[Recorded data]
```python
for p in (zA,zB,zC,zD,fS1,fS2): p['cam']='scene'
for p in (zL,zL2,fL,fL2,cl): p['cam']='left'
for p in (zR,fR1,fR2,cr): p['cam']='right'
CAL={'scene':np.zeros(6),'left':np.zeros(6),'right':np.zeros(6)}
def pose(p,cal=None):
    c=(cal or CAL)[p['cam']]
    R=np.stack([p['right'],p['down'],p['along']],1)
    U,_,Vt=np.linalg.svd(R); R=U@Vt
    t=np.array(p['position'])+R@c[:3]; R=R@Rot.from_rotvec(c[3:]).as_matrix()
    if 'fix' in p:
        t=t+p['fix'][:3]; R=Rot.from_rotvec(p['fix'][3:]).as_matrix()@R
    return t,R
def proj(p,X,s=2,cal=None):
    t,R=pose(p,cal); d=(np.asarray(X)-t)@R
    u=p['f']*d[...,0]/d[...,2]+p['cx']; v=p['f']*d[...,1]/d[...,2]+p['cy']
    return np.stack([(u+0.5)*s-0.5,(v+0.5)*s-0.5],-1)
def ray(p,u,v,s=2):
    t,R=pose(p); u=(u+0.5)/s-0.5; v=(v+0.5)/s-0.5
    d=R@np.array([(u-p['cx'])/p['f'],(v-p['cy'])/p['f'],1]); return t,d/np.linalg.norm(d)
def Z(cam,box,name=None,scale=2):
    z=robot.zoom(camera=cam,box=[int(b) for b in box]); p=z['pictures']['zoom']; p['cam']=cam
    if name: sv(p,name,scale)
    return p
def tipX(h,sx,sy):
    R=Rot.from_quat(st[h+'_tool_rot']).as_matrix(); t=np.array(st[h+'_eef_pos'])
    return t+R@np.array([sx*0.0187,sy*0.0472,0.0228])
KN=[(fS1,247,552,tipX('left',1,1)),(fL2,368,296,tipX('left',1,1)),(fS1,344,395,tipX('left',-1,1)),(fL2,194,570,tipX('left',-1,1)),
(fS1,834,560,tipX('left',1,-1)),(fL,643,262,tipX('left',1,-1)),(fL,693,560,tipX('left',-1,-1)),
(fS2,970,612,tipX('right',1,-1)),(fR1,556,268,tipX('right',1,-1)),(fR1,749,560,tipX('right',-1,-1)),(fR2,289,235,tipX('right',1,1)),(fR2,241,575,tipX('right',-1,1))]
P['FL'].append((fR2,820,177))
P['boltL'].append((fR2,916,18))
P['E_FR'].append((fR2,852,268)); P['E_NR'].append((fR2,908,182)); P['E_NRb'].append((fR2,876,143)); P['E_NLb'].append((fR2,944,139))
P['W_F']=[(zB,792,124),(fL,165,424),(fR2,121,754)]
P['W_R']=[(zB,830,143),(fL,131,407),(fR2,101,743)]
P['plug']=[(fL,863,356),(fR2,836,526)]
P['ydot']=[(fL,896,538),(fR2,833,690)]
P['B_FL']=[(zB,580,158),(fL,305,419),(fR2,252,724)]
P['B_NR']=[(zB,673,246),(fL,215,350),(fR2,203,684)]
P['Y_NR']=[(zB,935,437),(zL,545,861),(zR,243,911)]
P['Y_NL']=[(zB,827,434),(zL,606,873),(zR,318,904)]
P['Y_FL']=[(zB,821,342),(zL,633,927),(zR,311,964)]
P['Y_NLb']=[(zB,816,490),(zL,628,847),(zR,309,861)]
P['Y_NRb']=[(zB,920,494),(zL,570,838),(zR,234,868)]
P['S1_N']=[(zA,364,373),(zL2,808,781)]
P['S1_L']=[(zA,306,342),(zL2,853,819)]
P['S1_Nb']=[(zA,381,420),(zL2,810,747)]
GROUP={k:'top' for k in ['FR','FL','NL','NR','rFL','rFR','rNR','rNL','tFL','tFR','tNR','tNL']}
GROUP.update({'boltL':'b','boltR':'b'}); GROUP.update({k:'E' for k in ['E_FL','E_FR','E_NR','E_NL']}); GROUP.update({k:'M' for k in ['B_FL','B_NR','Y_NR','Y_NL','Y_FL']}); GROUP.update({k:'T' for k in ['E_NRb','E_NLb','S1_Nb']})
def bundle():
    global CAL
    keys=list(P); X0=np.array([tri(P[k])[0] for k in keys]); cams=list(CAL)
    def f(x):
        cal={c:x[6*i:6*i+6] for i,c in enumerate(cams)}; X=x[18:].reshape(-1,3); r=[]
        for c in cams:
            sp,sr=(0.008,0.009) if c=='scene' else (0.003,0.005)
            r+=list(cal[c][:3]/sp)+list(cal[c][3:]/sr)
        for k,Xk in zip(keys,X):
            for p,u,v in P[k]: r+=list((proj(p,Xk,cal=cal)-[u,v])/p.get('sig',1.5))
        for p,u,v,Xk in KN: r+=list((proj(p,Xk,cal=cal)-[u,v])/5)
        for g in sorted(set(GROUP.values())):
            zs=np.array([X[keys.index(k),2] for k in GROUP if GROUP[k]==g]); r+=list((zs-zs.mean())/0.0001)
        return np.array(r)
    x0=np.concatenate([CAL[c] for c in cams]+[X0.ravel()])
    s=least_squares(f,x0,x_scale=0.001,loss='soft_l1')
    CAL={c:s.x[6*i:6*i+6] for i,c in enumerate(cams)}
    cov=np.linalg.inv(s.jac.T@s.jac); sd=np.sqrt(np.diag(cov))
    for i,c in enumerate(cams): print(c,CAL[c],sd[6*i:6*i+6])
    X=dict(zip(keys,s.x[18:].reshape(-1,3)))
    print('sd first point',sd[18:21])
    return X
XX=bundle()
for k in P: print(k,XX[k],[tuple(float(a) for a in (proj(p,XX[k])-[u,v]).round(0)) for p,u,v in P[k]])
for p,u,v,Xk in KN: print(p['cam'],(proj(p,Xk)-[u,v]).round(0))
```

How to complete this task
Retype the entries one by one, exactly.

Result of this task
```python
for p in (zA,zB,zC,zD,fS1,fS2): p['cam']='scene'
for p in (zL,zL2,fL,fL2,cl): p['cam']='left'
for p in (zR,fR1,fR2,cr): p['cam']='right'
CAL={'scene':np.zeros(6),'left':np.zeros(6),'right':np.zeros(6)}
def pose(p,cal=None):
    c=(cal or CAL)[p['cam']]
    R=np.stack([p['right'],p['down'],p['along']],1)
    U,_,Vt=np.linalg.svd(R); R=U@Vt
    t=np.array(p['position'])+R@c[:3]; R=R@Rot.from_rotvec(c[3:]).as_matrix()
    if 'fix' in p:
        t=t+p['fix'][:3]; R=Rot.from_rotvec(p['fix'][3:]).as_matrix()@R
    return t,R
def proj(p,X,s=2,cal=None):
    t,R=pose(p,cal); d=(np.asarray(X)-t)@R
    u=p['f']*d[...,0]/d[...,2]+p['cx']; v=p['f']*d[...,1]/d[...,2]+p['cy']
    return np.stack([(u+0.5)*s-0.5,(v+0.5)*s-0.5],-1)
def ray(p,u,v,s=2):
    t,R=pose(p); u=(u+0.5)/s-0.5; v=(v+0.5)/s-0.5
    d=R@np.array([(u-p['cx'])/p['f'],(v-p['cy'])/p['f'],1]); return t,d/np.linalg.norm(d)
def Z(cam,box,name=None,scale=2):
    z=robot.zoom(camera=cam,box=[int(b) for b in box]); p=z['pictures']['zoom']; p['cam']=cam
    if name: sv(p,name,scale)
    return p
def tipX(h,sx,sy):
    R=Rot.from_quat(st[h+'_tool_rot']).as_matrix(); t=np.array(st[h+'_eef_pos'])
    return t+R@np.array([sx*0.0187,sy*0.0472,0.0228])
KN=[(fS1,247,552,tipX('left',1,1)),(fL2,368,296,tipX('left',1,1)),(fS1,344,395,tipX('left',-1,1)),(fL2,194,570,tipX('left',-1,1)),
(fS1,834,560,tipX('left',1,-1)),(fL,643,262,tipX('left',1,-1)),(fL,693,560,tipX('left',-1,-1)),
(fS2,970,612,tipX('right',1,-1)),(fR1,556,268,tipX('right',1,-1)),(fR1,749,560,tipX('right',-1,-1)),(fR2,289,235,tipX('right',1,1)),(fR2,241,575,tipX('right',-1,1))]
P['FL'].append((fR2,820,177))
P['boltL'].append((fR2,916,18))
P['E_FR'].append((fR2,852,268)); P['E_NR'].append((fR2,908,182)); P['E_NRb'].append((fR2,876,143)); P['E_NLb'].append((fR2,944,139))
P['W_F']=[(zB,792,124),(fL,165,424),(fR2,121,754)]
P['W_R']=[(zB,830,143),(fL,131,407),(fR2,101,743)]
P['plug']=[(fL,863,356),(fR2,836,526)]
P['ydot']=[(fL,896,538),(fR2,833,690)]
P['B_FL']=[(zB,580,158),(fL,305,419),(fR2,252,724)]
P['B_NR']=[(zB,673,246),(fL,215,350),(fR2,203,684)]
P['Y_NR']=[(zB,935,437),(zL,545,861),(zR,243,911)]
P['Y_NL']=[(zB,827,434),(zL,606,873),(zR,318,904)]
P['Y_FL']=[(zB,821,342),(zL,633,927),(zR,311,964)]
P['Y_NLb']=[(zB,816,490),(zL,628,847),(zR,309,861)]
P['Y_NRb']=[(zB,920,494),(zL,570,838),(zR,234,868)]
P['S1_N']=[(zA,364,373),(zL2,808,781)]
P['S1_L']=[(zA,306,342),(zL2,853,819)]
P['S1_Nb']=[(zA,381,420),(zL2,810,747)]
GROUP={k:'top' for k in ['FR','FL','NL','NR','rFL','rFR','rNR','rNL','tFL','tFR','tNR','tNL']}
GROUP.update({'boltL':'b','boltR':'b'}); GROUP.update({k:'E' for k in ['E_FL','E_FR','E_NR','E_NL']}); GROUP.update({k:'M' for k in ['B_FL','B_NR','Y_NR','Y_NL','Y_FL']}); GROUP.update({k:'T' for k in ['E_NRb','E_NLb','S1_Nb']})
def bundle():
    global CAL
    keys=list(P); X0=np.array([tri(P[k])[0] for k in keys]); cams=list(CAL)
    def f(x):
        cal={c:x[6*i:6*i+6] for i,c in enumerate(cams)}; X=x[18:].reshape(-1,3); r=[]
        for c in cams:
            sp,sr=(0.008,0.009) if c=='scene' else (0.003,0.005)
            r+=list(cal[c][:3]/sp)+list(cal[c][3:]/sr)
        for k,Xk in zip(keys,X):
            for p,u,v in P[k]: r+=list((proj(p,Xk,cal=cal)-[u,v])/p.get('sig',1.5))
        for p,u,v,Xk in KN: r+=list((proj(p,Xk,cal=cal)-[u,v])/5)
        for g in sorted(set(GROUP.values())):
            zs=np.array([X[keys.index(k),2] for k in GROUP if GROUP[k]==g]); r+=list((zs-zs.mean())/0.0001)
        return np.array(r)
    x0=np.concatenate([CAL[c] for c in cams]+[X0.ravel()])
    s=least_squares(f,x0,x_scale=0.001,loss='soft_l1')
    CAL={c:s.x[6*i:6*i+6] for i,c in enumerate(cams)}
    cov=np.linalg.inv(s.jac.T@s.jac); sd=np.sqrt(np.diag(cov))
    for i,c in enumerate(cams): print(c,CAL[c],sd[6*i:6*i+6])
    X=dict(zip(keys,s.x[18:].reshape(-1,3)))
    print('sd first point',sd[18:21])
    return X
XX=bundle()
for k in P: print(k,XX[k],[tuple(float(a) for a in (proj(p,XX[k])-[u,v]).round(0)) for p,u,v in P[k]])
for p,u,v,Xk in KN: print(p['cam'],(proj(p,Xk)-[u,v]).round(0))
```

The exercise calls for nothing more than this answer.